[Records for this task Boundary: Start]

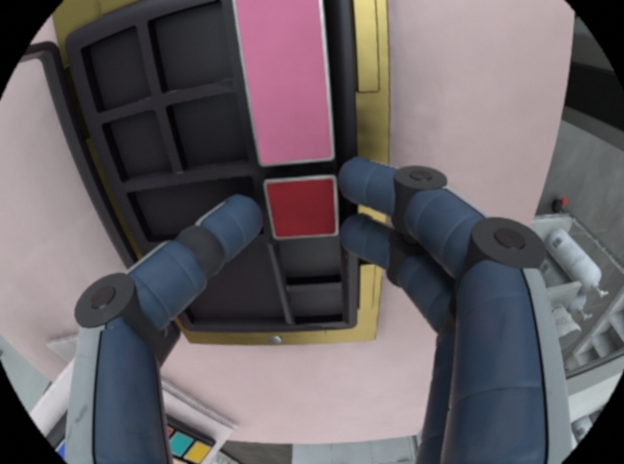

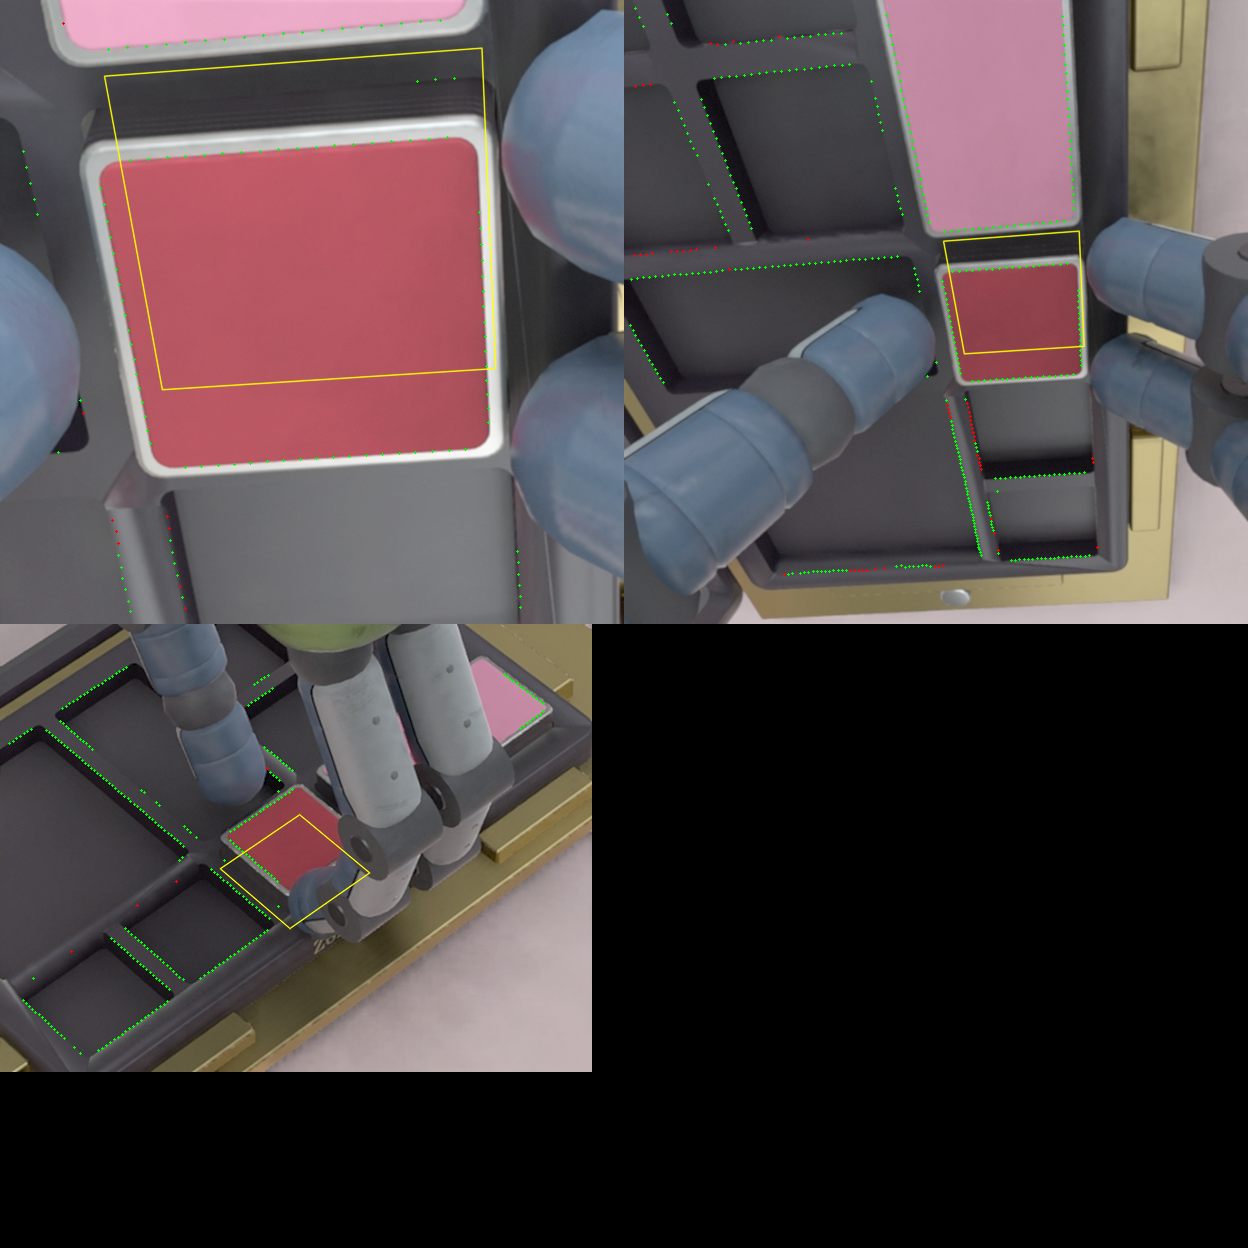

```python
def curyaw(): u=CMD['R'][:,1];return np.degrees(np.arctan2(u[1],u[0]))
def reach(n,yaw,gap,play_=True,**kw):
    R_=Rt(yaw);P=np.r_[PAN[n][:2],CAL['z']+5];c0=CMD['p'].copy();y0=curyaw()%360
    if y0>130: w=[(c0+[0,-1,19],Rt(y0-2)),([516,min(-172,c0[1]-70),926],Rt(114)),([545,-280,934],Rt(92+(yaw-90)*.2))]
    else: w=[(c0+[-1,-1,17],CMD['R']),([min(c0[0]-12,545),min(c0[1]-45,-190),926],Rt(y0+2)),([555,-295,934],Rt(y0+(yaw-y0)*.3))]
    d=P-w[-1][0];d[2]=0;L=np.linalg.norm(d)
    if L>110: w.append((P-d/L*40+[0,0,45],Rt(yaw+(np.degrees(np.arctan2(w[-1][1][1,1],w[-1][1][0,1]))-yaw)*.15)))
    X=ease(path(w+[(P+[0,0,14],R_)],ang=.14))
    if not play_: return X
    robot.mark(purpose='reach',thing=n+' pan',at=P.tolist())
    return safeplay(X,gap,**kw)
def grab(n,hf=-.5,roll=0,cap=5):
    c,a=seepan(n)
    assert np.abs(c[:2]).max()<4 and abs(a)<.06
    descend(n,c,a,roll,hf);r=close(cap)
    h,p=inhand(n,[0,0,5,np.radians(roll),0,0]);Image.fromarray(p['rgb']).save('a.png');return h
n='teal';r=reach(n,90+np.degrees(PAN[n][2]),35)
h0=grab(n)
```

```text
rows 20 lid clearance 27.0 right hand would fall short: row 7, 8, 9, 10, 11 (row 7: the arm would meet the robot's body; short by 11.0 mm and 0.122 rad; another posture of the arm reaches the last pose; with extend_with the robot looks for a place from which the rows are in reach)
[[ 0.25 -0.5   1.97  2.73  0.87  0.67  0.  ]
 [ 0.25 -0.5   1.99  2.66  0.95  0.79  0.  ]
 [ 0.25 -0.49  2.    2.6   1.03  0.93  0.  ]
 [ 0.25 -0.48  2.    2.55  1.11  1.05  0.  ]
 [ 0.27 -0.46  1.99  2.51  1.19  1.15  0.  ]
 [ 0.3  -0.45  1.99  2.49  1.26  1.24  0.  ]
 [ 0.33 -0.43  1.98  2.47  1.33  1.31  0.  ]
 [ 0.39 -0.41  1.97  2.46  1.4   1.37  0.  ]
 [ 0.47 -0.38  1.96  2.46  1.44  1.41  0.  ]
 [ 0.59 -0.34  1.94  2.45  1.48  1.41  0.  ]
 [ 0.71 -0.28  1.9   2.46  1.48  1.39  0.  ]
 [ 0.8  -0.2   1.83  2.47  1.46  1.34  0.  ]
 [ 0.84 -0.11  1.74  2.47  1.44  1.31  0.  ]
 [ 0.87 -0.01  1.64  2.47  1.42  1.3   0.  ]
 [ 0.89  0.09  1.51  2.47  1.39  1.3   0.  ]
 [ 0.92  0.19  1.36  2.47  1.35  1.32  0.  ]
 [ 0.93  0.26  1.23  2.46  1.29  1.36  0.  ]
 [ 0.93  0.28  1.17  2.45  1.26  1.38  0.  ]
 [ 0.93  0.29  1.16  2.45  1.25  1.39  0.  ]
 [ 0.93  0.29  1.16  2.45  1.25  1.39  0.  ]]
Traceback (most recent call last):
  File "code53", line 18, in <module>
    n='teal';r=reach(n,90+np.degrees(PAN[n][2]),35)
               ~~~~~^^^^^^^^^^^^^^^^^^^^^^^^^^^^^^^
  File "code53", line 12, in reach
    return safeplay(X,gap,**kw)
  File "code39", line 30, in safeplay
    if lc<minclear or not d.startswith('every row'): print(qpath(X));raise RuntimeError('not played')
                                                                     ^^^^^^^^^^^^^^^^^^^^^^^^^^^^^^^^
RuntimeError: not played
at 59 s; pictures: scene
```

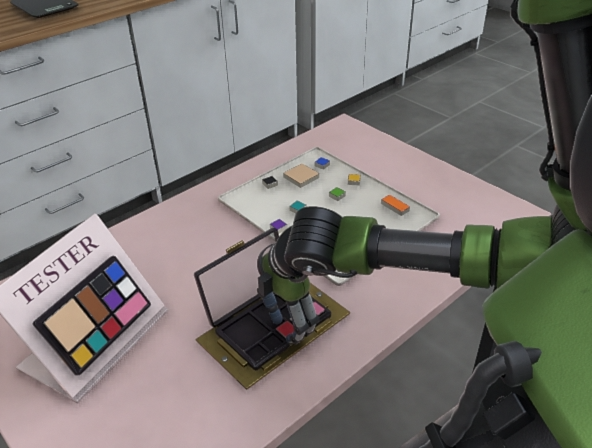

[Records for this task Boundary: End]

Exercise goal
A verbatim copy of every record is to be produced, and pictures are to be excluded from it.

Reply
```python
def curyaw(): u=CMD['R'][:,1];return np.degrees(np.arctan2(u[1],u[0]))
def reach(n,yaw,gap,play_=True,**kw):
    R_=Rt(yaw);P=np.r_[PAN[n][:2],CAL['z']+5];c0=CMD['p'].copy();y0=curyaw()%360
    if y0>130: w=[(c0+[0,-1,19],Rt(y0-2)),([516,min(-172,c0[1]-70),926],Rt(114)),([545,-280,934],Rt(92+(yaw-90)*.2))]
    else: w=[(c0+[-1,-1,17],CMD['R']),([min(c0[0]-12,545),min(c0[1]-45,-190),926],Rt(y0+2)),([555,-295,934],Rt(y0+(yaw-y0)*.3))]
    d=P-w[-1][0];d[2]=0;L=np.linalg.norm(d)
    if L>110: w.append((P-d/L*40+[0,0,45],Rt(yaw+(np.degrees(np.arctan2(w[-1][1][1,1],w[-1][1][0,1]))-yaw)*.15)))
    X=ease(path(w+[(P+[0,0,14],R_)],ang=.14))
    if not play_: return X
    robot.mark(purpose='reach',thing=n+' pan',at=P.tolist())
    return safeplay(X,gap,**kw)
def grab(n,hf=-.5,roll=0,cap=5):
    c,a=seepan(n)
    assert np.abs(c[:2]).max()<4 and abs(a)<.06
    descend(n,c,a,roll,hf);r=close(cap)
    h,p=inhand(n,[0,0,5,np.radians(roll),0,0]);Image.fromarray(p['rgb']).save('a.png');return h
n='teal';r=reach(n,90+np.degrees(PAN[n][2]),35)
h0=grab(n)
```

```text
rows 20 lid clearance 27.0 right hand would fall short: row 7, 8, 9, 10, 11 (row 7: the arm would meet the robot's body; short by 11.0 mm and 0.122 rad; another posture of the arm reaches the last pose; with extend_with the robot looks for a place from which the rows are in reach)
[[ 0.25 -0.5   1.97  2.73  0.87  0.67  0.  ]
 [ 0.25 -0.5   1.99  2.66  0.95  0.79  0.  ]
 [ 0.25 -0.49  2.    2.6   1.03  0.93  0.  ]
 [ 0.25 -0.48  2.    2.55  1.11  1.05  0.  ]
 [ 0.27 -0.46  1.99  2.51  1.19  1.15  0.  ]
 [ 0.3  -0.45  1.99  2.49  1.26  1.24  0.  ]
 [ 0.33 -0.43  1.98  2.47  1.33  1.31  0.  ]
 [ 0.39 -0.41  1.97  2.46  1.4   1.37  0.  ]
 [ 0.47 -0.38  1.96  2.46  1.44  1.41  0.  ]
 [ 0.59 -0.34  1.94  2.45  1.48  1.41  0.  ]
 [ 0.71 -0.28  1.9   2.46  1.48  1.39  0.  ]
 [ 0.8  -0.2   1.83  2.47  1.46  1.34  0.  ]
 [ 0.84 -0.11  1.74  2.47  1.44  1.31  0.  ]
 [ 0.87 -0.01  1.64  2.47  1.42  1.3   0.  ]
 [ 0.89  0.09  1.51  2.47  1.39  1.3   0.  ]
 [ 0.92  0.19  1.36  2.47  1.35  1.32  0.  ]
 [ 0.93  0.26  1.23  2.46  1.29  1.36  0.  ]
 [ 0.93  0.28  1.17  2.45  1.26  1.38  0.  ]
 [ 0.93  0.29  1.16  2.45  1.25  1.39  0.  ]
 [ 0.93  0.29  1.16  2.45  1.25  1.39  0.  ]]
Traceback (most recent call last):
  File "code53", line 18, in <module>
    n='teal';r=reach(n,90+np.degrees(PAN[n][2]),35)
               ~~~~~^^^^^^^^^^^^^^^^^^^^^^^^^^^^^^^
  File "code53", line 12, in reach
    return safeplay(X,gap,**kw)
  File "code39", line 30, in safeplay
    if lc<minclear or not d.startswith('every row'): print(qpath(X));raise RuntimeError('not played')
                                                                     ^^^^^^^^^^^^^^^^^^^^^^^^^^^^^^^^
RuntimeError: not played
at 59 s; pictures: scene
```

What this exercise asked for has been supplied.